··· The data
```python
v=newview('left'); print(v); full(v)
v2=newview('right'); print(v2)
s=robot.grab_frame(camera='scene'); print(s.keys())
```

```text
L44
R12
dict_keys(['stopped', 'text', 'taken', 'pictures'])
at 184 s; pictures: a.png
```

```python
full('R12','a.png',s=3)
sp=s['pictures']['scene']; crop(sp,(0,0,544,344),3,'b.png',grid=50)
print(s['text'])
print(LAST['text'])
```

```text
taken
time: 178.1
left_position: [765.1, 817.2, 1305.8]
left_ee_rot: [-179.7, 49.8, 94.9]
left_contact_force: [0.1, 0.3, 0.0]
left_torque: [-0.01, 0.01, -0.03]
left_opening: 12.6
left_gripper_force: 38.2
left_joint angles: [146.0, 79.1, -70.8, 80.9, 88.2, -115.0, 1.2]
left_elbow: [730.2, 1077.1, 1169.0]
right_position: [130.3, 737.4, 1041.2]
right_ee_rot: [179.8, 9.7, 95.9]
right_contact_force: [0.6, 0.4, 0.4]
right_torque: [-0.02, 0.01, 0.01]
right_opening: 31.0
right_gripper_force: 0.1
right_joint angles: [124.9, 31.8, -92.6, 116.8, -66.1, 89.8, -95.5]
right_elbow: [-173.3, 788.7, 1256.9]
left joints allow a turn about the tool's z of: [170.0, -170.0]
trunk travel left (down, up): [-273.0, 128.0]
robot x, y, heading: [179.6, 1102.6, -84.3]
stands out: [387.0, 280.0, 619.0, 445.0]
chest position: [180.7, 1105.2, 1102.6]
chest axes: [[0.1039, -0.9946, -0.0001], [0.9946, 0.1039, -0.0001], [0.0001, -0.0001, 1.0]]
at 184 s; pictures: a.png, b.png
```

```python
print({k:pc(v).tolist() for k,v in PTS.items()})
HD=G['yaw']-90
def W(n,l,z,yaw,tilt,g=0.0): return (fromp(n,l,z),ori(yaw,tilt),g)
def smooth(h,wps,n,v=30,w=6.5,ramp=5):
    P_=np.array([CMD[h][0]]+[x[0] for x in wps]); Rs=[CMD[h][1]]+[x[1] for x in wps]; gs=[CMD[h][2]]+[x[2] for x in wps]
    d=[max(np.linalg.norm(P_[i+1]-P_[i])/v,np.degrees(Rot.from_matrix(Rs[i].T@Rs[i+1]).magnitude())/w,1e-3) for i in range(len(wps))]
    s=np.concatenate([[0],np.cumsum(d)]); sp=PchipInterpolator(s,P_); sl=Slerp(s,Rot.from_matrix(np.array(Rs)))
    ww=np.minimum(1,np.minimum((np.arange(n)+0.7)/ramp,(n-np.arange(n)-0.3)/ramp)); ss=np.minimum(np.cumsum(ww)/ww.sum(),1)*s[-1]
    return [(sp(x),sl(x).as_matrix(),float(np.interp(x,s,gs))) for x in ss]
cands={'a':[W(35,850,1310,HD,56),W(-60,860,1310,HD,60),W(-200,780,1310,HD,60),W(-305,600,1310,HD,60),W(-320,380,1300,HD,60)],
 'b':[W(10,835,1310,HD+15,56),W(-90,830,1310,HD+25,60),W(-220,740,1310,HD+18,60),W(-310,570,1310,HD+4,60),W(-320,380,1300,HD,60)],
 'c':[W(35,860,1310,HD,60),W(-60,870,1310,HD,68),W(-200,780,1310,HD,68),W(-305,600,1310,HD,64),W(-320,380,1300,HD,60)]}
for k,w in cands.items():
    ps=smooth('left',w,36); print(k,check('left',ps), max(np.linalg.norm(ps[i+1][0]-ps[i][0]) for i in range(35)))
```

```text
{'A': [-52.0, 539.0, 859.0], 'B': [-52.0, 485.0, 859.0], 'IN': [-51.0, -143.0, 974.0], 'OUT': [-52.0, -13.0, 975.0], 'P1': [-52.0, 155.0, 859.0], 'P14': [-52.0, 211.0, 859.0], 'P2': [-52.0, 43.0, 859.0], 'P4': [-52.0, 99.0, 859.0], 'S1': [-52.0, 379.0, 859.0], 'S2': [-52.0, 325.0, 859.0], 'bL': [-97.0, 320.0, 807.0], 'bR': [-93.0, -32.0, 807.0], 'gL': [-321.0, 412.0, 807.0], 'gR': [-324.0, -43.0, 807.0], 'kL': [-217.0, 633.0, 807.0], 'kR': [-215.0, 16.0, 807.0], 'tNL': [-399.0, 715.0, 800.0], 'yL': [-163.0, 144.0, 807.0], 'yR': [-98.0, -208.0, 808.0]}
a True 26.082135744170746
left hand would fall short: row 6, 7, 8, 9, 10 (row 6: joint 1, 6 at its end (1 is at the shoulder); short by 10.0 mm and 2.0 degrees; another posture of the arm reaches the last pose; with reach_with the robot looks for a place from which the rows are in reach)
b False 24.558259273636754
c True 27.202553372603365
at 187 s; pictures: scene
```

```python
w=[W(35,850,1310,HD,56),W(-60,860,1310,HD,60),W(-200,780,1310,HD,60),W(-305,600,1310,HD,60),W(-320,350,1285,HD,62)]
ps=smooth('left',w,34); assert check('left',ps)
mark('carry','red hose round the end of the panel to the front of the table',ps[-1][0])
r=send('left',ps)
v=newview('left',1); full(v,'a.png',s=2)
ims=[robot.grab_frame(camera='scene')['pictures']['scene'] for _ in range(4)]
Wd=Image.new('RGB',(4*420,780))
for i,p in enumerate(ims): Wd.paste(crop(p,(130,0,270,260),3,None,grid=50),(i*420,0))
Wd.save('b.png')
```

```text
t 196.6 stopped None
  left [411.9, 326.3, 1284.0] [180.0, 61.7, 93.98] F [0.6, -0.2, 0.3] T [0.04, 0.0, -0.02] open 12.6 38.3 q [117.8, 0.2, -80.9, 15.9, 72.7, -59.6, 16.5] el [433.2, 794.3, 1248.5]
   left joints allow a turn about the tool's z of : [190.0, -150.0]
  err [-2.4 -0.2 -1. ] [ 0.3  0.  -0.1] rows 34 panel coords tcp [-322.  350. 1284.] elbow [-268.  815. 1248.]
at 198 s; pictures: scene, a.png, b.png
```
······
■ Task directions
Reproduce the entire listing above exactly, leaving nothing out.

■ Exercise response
```python
v=newview('left'); print(v); full(v)
v2=newview('right'); print(v2)
s=robot.grab_frame(camera='scene'); print(s.keys())
```

```text
L44
R12
dict_keys(['stopped', 'text', 'taken', 'pictures'])
at 184 s; pictures: a.png
```

```python
full('R12','a.png',s=3)
sp=s['pictures']['scene']; crop(sp,(0,0,544,344),3,'b.png',grid=50)
print(s['text'])
print(LAST['text'])
```

```text
taken
time: 178.1
left_position: [765.1, 817.2, 1305.8]
left_ee_rot: [-179.7, 49.8, 94.9]
left_contact_force: [0.1, 0.3, 0.0]
left_torque: [-0.01, 0.01, -0.03]
left_opening: 12.6
left_gripper_force: 38.2
left_joint angles: [146.0, 79.1, -70.8, 80.9, 88.2, -115.0, 1.2]
left_elbow: [730.2, 1077.1, 1169.0]
right_position: [130.3, 737.4, 1041.2]
right_ee_rot: [179.8, 9.7, 95.9]
right_contact_force: [0.6, 0.4, 0.4]
right_torque: [-0.02, 0.01, 0.01]
right_opening: 31.0
right_gripper_force: 0.1
right_joint angles: [124.9, 31.8, -92.6, 116.8, -66.1, 89.8, -95.5]
right_elbow: [-173.3, 788.7, 1256.9]
left joints allow a turn about the tool's z of: [170.0, -170.0]
trunk travel left (down, up): [-273.0, 128.0]
robot x, y, heading: [179.6, 1102.6, -84.3]
stands out: [387.0, 280.0, 619.0, 445.0]
chest position: [180.7, 1105.2, 1102.6]
chest axes: [[0.1039, -0.9946, -0.0001], [0.9946, 0.1039, -0.0001], [0.0001, -0.0001, 1.0]]
at 184 s; pictures: a.png, b.png
```

```python
print({k:pc(v).tolist() for k,v in PTS.items()})
HD=G['yaw']-90
def W(n,l,z,yaw,tilt,g=0.0): return (fromp(n,l,z),ori(yaw,tilt),g)
def smooth(h,wps,n,v=30,w=6.5,ramp=5):
    P_=np.array([CMD[h][0]]+[x[0] for x in wps]); Rs=[CMD[h][1]]+[x[1] for x in wps]; gs=[CMD[h][2]]+[x[2] for x in wps]
    d=[max(np.linalg.norm(P_[i+1]-P_[i])/v,np.degrees(Rot.from_matrix(Rs[i].T@Rs[i+1]).magnitude())/w,1e-3) for i in range(len(wps))]
    s=np.concatenate([[0],np.cumsum(d)]); sp=PchipInterpolator(s,P_); sl=Slerp(s,Rot.from_matrix(np.array(Rs)))
    ww=np.minimum(1,np.minimum((np.arange(n)+0.7)/ramp,(n-np.arange(n)-0.3)/ramp)); ss=np.minimum(np.cumsum(ww)/ww.sum(),1)*s[-1]
    return [(sp(x),sl(x).as_matrix(),float(np.interp(x,s,gs))) for x in ss]
cands={'a':[W(35,850,1310,HD,56),W(-60,860,1310,HD,60),W(-200,780,1310,HD,60),W(-305,600,1310,HD,60),W(-320,380,1300,HD,60)],
 'b':[W(10,835,1310,HD+15,56),W(-90,830,1310,HD+25,60),W(-220,740,1310,HD+18,60),W(-310,570,1310,HD+4,60),W(-320,380,1300,HD,60)],
 'c':[W(35,860,1310,HD,60),W(-60,870,1310,HD,68),W(-200,780,1310,HD,68),W(-305,600,1310,HD,64),W(-320,380,1300,HD,60)]}
for k,w in cands.items():
    ps=smooth('left',w,36); print(k,check('left',ps), max(np.linalg.norm(ps[i+1][0]-ps[i][0]) for i in range(35)))
```

```text
{'A': [-52.0, 539.0, 859.0], 'B': [-52.0, 485.0, 859.0], 'IN': [-51.0, -143.0, 974.0], 'OUT': [-52.0, -13.0, 975.0], 'P1': [-52.0, 155.0, 859.0], 'P14': [-52.0, 211.0, 859.0], 'P2': [-52.0, 43.0, 859.0], 'P4': [-52.0, 99.0, 859.0], 'S1': [-52.0, 379.0, 859.0], 'S2': [-52.0, 325.0, 859.0], 'bL': [-97.0, 320.0, 807.0], 'bR': [-93.0, -32.0, 807.0], 'gL': [-321.0, 412.0, 807.0], 'gR': [-324.0, -43.0, 807.0], 'kL': [-217.0, 633.0, 807.0], 'kR': [-215.0, 16.0, 807.0], 'tNL': [-399.0, 715.0, 800.0], 'yL': [-163.0, 144.0, 807.0], 'yR': [-98.0, -208.0, 808.0]}
a True 26.082135744170746
left hand would fall short: row 6, 7, 8, 9, 10 (row 6: joint 1, 6 at its end (1 is at the shoulder); short by 10.0 mm and 2.0 degrees; another posture of the arm reaches the last pose; with reach_with the robot looks for a place from which the rows are in reach)
b False 24.558259273636754
c True 27.202553372603365
at 187 s; pictures: scene
```

```python
w=[W(35,850,1310,HD,56),W(-60,860,1310,HD,60),W(-200,780,1310,HD,60),W(-305,600,1310,HD,60),W(-320,350,1285,HD,62)]
ps=smooth('left',w,34); assert check('left',ps)
mark('carry','red hose round the end of the panel to the front of the table',ps[-1][0])
r=send('left',ps)
v=newview('left',1); full(v,'a.png',s=2)
ims=[robot.grab_frame(camera='scene')['pictures']['scene'] for _ in range(4)]
Wd=Image.new('RGB',(4*420,780))
for i,p in enumerate(ims): Wd.paste(crop(p,(130,0,270,260),3,None,grid=50),(i*420,0))
Wd.save('b.png')
```

```text
t 196.6 stopped None
  left [411.9, 326.3, 1284.0] [180.0, 61.7, 93.98] F [0.6, -0.2, 0.3] T [0.04, 0.0, -0.02] open 12.6 38.3 q [117.8, 0.2, -80.9, 15.9, 72.7, -59.6, 16.5] el [433.2, 794.3, 1248.5]
   left joints allow a turn about the tool's z of : [190.0, -150.0]
  err [-2.4 -0.2 -1. ] [ 0.3  0.  -0.1] rows 34 panel coords tcp [-322.  350. 1284.] elbow [-268.  815. 1248.]
at 198 s; pictures: scene, a.png, b.png
```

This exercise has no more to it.